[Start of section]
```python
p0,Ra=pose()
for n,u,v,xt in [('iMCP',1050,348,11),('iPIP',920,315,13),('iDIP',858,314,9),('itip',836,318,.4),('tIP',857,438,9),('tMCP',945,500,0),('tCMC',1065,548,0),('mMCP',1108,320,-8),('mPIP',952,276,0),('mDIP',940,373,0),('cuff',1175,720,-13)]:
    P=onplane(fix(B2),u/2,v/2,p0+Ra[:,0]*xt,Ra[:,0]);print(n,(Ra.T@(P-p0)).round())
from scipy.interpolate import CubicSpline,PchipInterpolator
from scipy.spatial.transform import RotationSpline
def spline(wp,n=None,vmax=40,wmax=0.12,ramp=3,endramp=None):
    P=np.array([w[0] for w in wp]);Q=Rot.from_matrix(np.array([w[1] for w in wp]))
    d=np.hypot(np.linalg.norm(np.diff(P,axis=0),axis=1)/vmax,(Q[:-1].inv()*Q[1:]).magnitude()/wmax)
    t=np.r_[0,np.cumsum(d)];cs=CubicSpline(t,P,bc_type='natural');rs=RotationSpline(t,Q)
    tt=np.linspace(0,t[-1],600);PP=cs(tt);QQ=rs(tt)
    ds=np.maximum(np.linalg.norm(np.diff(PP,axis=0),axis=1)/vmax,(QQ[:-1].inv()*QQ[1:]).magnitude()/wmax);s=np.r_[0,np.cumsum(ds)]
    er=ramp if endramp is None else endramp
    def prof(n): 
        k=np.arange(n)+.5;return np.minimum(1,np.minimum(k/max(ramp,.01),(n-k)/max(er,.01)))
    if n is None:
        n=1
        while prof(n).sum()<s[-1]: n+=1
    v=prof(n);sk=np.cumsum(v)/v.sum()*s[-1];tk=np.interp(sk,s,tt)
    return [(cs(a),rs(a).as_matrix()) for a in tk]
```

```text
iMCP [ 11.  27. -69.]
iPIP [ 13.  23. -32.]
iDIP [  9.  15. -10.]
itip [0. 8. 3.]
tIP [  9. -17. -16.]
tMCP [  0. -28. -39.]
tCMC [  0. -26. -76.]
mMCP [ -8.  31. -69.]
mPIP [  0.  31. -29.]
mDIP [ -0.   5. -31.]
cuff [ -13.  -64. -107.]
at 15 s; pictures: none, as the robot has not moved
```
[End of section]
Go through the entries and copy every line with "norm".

    d=np.hypot(np.linalg.norm(np.diff(P,axis=0),axis=1)/vmax,(Q[:-1].inv()*Q[1:]).magnitude()/wmax)
    ds=np.maximum(np.linalg.norm(np.diff(PP,axis=0),axis=1)/vmax,(QQ[:-1].inv()*QQ[1:]).magnitude()/wmax);s=np.r_[0,np.cumsum(ds)]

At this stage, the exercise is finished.